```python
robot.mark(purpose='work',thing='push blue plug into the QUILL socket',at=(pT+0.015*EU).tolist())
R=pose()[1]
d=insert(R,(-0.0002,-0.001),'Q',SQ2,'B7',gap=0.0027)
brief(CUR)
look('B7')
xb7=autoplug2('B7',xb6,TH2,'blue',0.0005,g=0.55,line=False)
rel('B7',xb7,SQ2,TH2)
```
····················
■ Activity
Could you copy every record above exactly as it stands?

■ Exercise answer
```python
robot.mark(purpose='work',thing='push blue plug into the QUILL socket',at=(pT+0.015*EU).tolist())
R=pose()[1]
d=insert(R,(-0.0002,-0.001),'Q',SQ2,'B7',gap=0.0027)
brief(CUR)
look('B7')
xb7=autoplug2('B7',xb6,TH2,'blue',0.0005,g=0.55,line=False)
rel('B7',xb7,SQ2,TH2)
```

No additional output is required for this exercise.